Behind The Sanity: On Fairytales, Real Life

2011 & 2012 were not the easiest years of my life.  I struggled with medical and financial difficulties;  came to acknowledge the dissolution of my marriage, and fought complete career paralysis.  Wonderful things happened as well: I discovered new and long-dormant talents; forged some incredibly deep friendships, got away from the rabid materialism that characterised my 20s, adopted a loving dog, managed to maintain a great friendship with my ex-husband, and learned a lot about myself, my personality, and why I behave the way I do.

But in the thick of it, my automatic response to hardship and upheaval was always isolation and numbing.

peace

I’ll be here in my corner.  Go away.

I managed to keep my head above water – just barely – but I was not very optimistic about the future.  My focus was generally dedicated to getting through the next day or two.  By the beginning of 2013, I was ready to leave my beloved New York City and move to Michigan, where I grew up.

Then I met Tom.

It was a chance meeting through an online forum.  What started as a friendly side chat quickly became flirtatious.  The upside of having been thoroughly through the wringer was that I felt I really had nothing to lose.  I suggested I stop by his house in Toronto as a midpoint in my move from New York to Michigan.

A month later we were engaged.

The next few months brought a kaleidoscope of emotions and attitudes — I was deliriously happy with Tom, but sometimes suspicious that the universe was playing a joke on me.  One moment I’d be proud of how our respective talents complement one another; the next moment I felt utterly worthless.  Living in his house in Canada made me feel like I had turned a new leaf; then my forwarded mail would arrive from the US and I’d be plunged back into the quagmire of settling medical bills and finalizing a stateside divorce.

feelings

So. Much. Happening.

We held a committment ceremony (legal marriage is a bit tied up with our immigration lawyers) in October and got comfortable in our new lives together. We juggled an insane number of pets (18  – 5 dogs, 3 cats, 4 birds, 2 turtles, 3 fish, 1 rabbit), an indecent number of lawyers, and an ailing mother (in-law); we evaluated career paths and faced financial difficulties; and most of all, we did it all while enjoying the stupefying, over-the-top love and adoration that is the hallmark of any new relationship.
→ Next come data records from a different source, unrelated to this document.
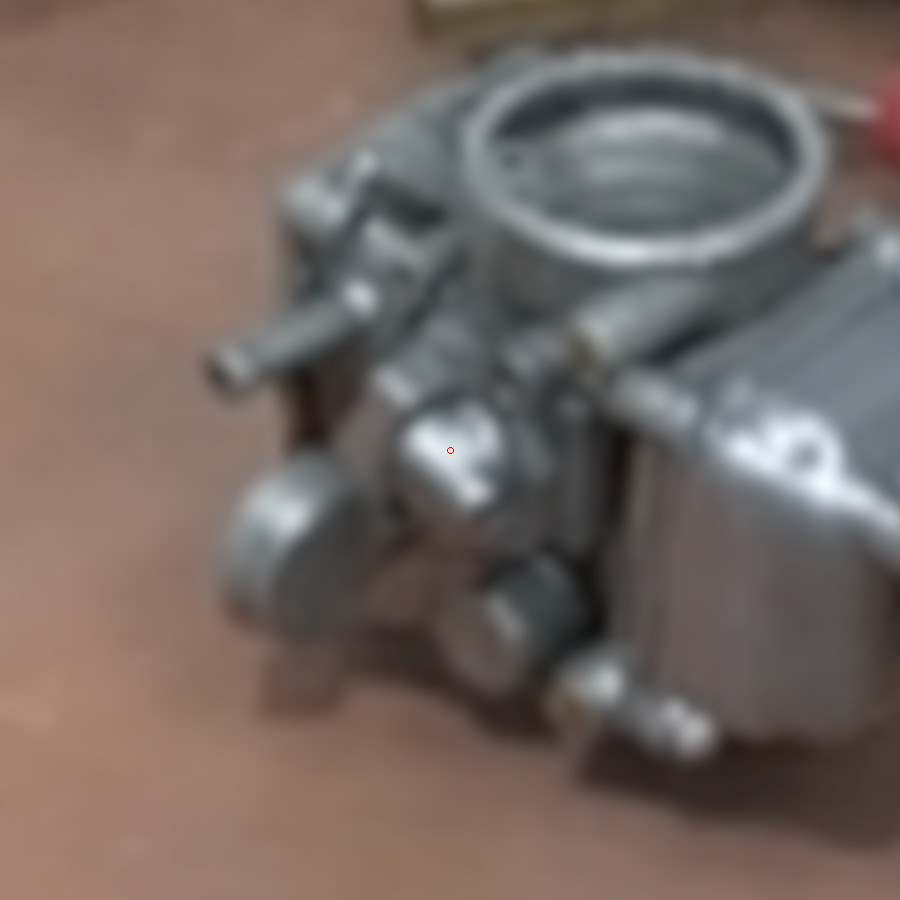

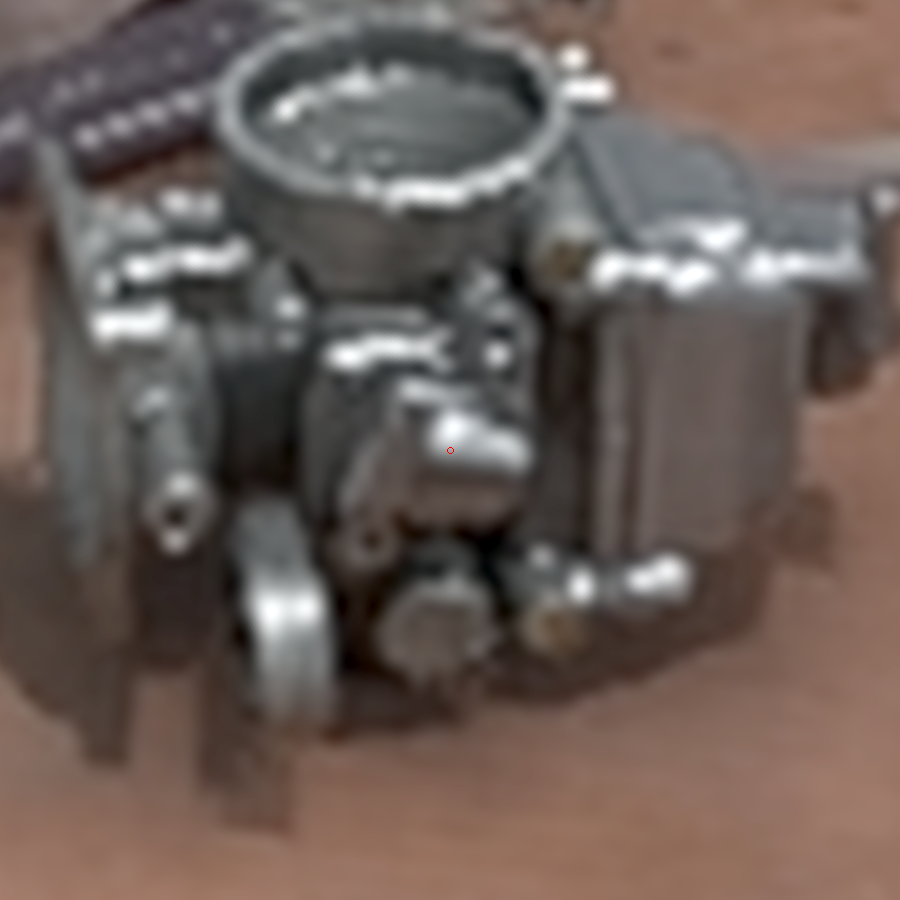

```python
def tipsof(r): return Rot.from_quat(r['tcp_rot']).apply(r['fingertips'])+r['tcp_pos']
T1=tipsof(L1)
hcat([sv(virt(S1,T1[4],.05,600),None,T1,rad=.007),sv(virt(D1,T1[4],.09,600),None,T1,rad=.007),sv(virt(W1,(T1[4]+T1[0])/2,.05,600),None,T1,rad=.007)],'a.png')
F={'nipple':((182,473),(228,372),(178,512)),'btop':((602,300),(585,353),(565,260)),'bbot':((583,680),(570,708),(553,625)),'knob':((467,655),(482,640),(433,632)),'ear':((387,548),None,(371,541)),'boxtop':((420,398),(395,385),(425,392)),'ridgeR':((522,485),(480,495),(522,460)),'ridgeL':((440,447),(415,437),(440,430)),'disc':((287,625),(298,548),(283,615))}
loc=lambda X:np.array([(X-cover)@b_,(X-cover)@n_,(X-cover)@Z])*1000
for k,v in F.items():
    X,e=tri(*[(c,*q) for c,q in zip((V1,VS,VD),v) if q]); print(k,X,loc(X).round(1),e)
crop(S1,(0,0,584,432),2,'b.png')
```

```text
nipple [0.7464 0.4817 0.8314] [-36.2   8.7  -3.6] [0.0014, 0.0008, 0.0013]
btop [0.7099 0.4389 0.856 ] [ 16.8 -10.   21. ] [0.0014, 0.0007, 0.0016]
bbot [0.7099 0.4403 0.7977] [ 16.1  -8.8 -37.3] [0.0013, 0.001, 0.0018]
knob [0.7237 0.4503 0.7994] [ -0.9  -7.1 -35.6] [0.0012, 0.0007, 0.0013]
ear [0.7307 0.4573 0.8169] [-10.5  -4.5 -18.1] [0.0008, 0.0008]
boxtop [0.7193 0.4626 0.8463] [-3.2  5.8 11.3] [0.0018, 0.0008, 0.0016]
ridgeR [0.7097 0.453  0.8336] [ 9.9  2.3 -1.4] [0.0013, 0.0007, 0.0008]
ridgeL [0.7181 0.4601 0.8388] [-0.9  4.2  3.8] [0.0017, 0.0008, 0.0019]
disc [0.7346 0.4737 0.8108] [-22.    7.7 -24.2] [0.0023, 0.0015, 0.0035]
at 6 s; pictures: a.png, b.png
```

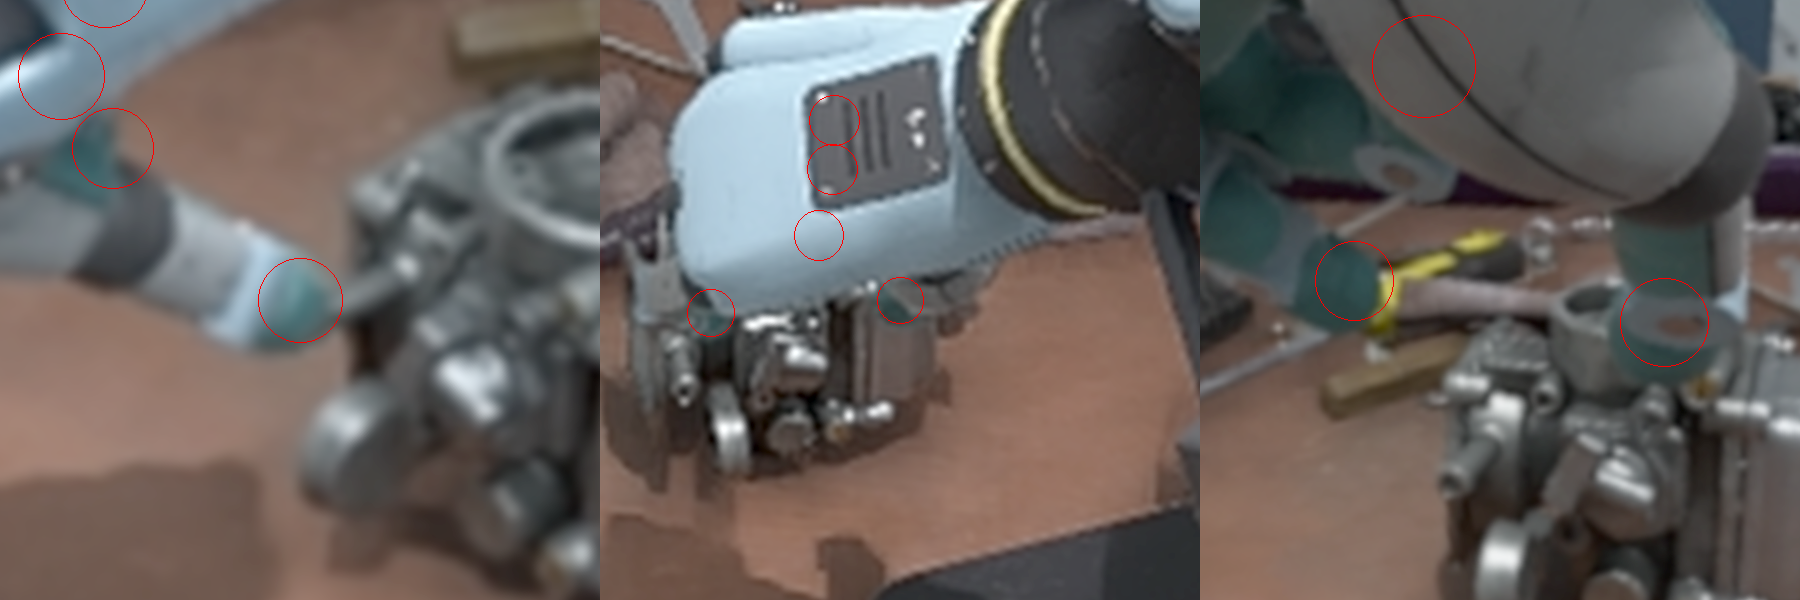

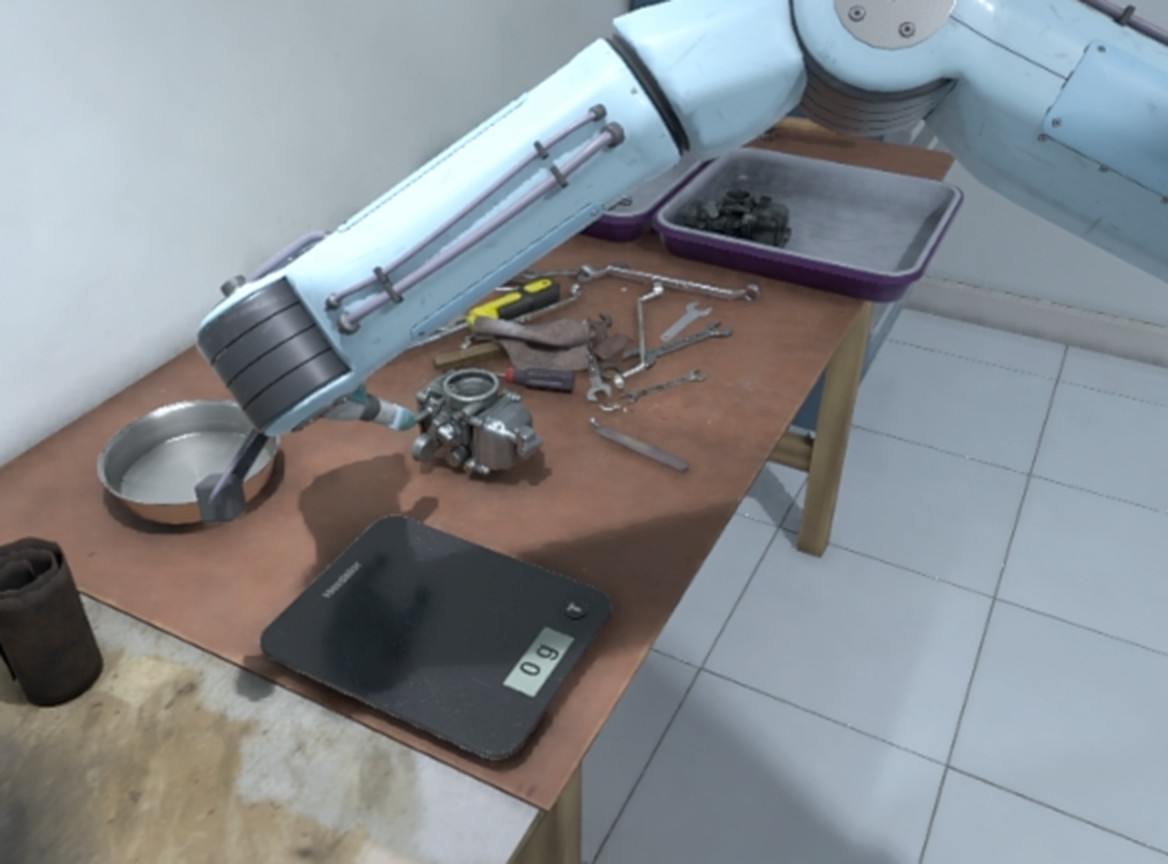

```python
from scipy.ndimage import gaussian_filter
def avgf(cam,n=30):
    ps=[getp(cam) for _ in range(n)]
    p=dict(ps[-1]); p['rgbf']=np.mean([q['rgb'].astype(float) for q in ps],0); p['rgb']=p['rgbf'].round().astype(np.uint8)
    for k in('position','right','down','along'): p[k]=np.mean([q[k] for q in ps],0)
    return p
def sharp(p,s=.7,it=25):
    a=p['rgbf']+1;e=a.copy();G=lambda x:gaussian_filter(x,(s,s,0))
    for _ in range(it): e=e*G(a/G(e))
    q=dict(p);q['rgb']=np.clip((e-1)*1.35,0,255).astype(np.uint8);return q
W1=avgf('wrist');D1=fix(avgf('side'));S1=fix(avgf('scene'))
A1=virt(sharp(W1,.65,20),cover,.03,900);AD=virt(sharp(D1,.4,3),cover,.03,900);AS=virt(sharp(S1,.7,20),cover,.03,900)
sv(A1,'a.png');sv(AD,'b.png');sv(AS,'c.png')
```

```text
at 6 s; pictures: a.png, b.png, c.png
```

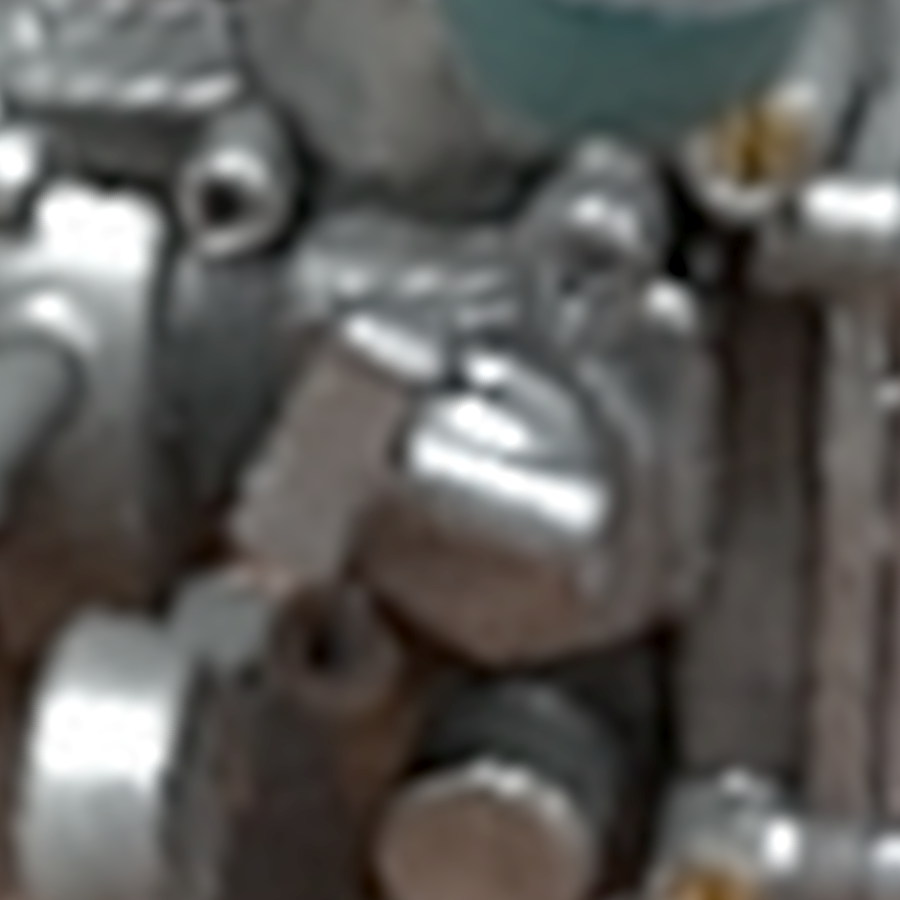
One day we headed to Niagara Falls – I needed some documents verified by a US notary, and the notary at the Toronto consulate is not only 25x more expensive than a private notary, appointments are booked weeks, if not months, in advance.  The 2-3 hour drive to Niagara was much easier all things considered.

We crossed into the US and got the documents notarized without fanfare, but crossing back into Canada, the Border Patrol was not so welcoming to me.   As a US citizen not legally married to a Canadian resident *yet*, I was spending too much time in Canada.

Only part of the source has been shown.